And so on. I basked in the mood and melodies and appreciated the quaint old German too (sei gepreiset, sei gerühmet...) which I could easily make out, so good was the soloist's articulation, even though we in the audience were only given the translation. Alles jauchzet, alles lacht! Everything rejoices, everything laughs ... at the splendours of Spring in full bloom. Well, a little premature maybe, at -24 C today and the canal still frozen solid, but it was all very upbeat.



We got free coffee and cookies before the concert, too, as well as the free Wednesday rides on the busses for those of us over 65.


Wednesday, March 15, 2017

A silly dream

Details of dreams fade fast, once you wake up, but let's see, at this early hour, if I can record some of this one from which Chris has just woken me. It was, as always, a dream about travelling. We were in a "Cloudhopper" hotel in Paris with George. I'd had trouble remembering the name of the hotel, but got it in the end. Rob and Sally had just confessed to us that they had just paid $50 for a taxi fare from their hotel opposite the art gallery in Ottawa to a restaurant on the next block. "That is ridiculous," I'd said.

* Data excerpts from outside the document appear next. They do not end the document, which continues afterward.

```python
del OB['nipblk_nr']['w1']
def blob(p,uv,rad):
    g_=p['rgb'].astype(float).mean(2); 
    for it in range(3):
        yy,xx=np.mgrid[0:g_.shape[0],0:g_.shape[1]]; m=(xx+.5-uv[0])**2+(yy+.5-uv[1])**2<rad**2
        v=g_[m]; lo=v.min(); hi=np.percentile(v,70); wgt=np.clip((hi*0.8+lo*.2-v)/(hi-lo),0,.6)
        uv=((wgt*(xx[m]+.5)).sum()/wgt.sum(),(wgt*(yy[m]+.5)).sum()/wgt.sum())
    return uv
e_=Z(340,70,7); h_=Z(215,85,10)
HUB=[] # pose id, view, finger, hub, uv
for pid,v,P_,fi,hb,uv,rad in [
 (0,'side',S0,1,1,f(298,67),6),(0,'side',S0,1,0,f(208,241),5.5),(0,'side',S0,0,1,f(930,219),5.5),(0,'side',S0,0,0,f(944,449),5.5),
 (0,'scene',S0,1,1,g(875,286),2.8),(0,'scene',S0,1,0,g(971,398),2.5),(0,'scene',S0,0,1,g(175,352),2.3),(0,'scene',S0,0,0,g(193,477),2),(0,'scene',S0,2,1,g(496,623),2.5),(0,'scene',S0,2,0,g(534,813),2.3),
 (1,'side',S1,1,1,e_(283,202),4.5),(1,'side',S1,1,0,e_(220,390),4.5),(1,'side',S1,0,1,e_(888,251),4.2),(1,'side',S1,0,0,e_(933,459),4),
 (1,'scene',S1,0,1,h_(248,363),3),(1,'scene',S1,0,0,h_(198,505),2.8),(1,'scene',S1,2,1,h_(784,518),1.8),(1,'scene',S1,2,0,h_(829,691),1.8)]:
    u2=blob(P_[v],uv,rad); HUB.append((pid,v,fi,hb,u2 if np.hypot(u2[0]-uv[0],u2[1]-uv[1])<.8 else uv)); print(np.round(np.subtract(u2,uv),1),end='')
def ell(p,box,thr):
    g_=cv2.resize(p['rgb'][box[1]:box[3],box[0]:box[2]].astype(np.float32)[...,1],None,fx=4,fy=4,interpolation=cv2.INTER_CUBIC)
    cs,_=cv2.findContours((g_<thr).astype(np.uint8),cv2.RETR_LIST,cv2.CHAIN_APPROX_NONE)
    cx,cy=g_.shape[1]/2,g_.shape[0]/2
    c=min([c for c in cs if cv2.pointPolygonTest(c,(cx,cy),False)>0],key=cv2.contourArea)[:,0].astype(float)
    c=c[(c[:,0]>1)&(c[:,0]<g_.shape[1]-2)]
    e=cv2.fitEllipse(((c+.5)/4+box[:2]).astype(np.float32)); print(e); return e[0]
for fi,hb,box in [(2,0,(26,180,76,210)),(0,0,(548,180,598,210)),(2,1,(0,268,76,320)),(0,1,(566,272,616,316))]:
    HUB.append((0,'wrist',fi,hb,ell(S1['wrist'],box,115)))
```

Neither Chris, George nor I had remembered to pack trousers for our trip to Paris, although we wanted to sight-see from one of the posh modern skyscrapers nearby, but to my surprise a notice in the hotel room written in Dutch ... something about Undemokratie ... advertised that spare clothes would be provided if we had forgotten any. I ordered the three pairs of trousers from reception and they were soon delivered to our rooms above the swimming pool (full of children), but they were unusable, too long and narrow, and coloured pink!

Saturday, March 11, 2017

The artist from Cold Lake

Morning Star by Janvier, at the Canadian Museum of History
This season's special exhibition at the National Gallery of Canada is a retrospective of the works of Alex Janvier. Born on a reservation by Cold Lake in 1935, he belongs to the Dene people, but at the age of 8 he was obliged to live at a residential school. The school staff recognised his artistic talent and encouraged him to go for formal art training at the Alberta Institute of Technology and Art in Calgary whence he graduated with honours in 1960. During his education he came across the art of Kandinsky, Klee and Miró, which was to have a big influence on him, although his style is all his own.

Fishy Flowers Talk
The exhibition in the National Gallery is not laid out chronologically, so I picked up Janvier's life story by degrees as I went through the rooms. (I had only intended to walk through for 10 minutes, out of curiosity, but actually spent over an hour there, which indicates how fascinated I became.) The first gallery is full of circular paintings from the artist's gallery at Cold Lake, an unusual format but one that appeals to someone whose native culture and beliefs have a lot to do with circles. Many are watercolours on paper; some are linen canvasses stretched drum-skin like over a circular frame, painted with acrylics. One of these is called Drum Talk (2011). Native drumming was banned at one point in Canadian history, although the people say that this sound represents their heartbeat. Eagle Song (same year) includes the likeness of an eagle's head and wings, the eagle denoting spirituality for North American native peoples. The colours are what strikes you first. October Sun revels in the many colours of autumn; Fishy Flowers Talk incorporates dots of colour like the dots in Australian aboriginal art.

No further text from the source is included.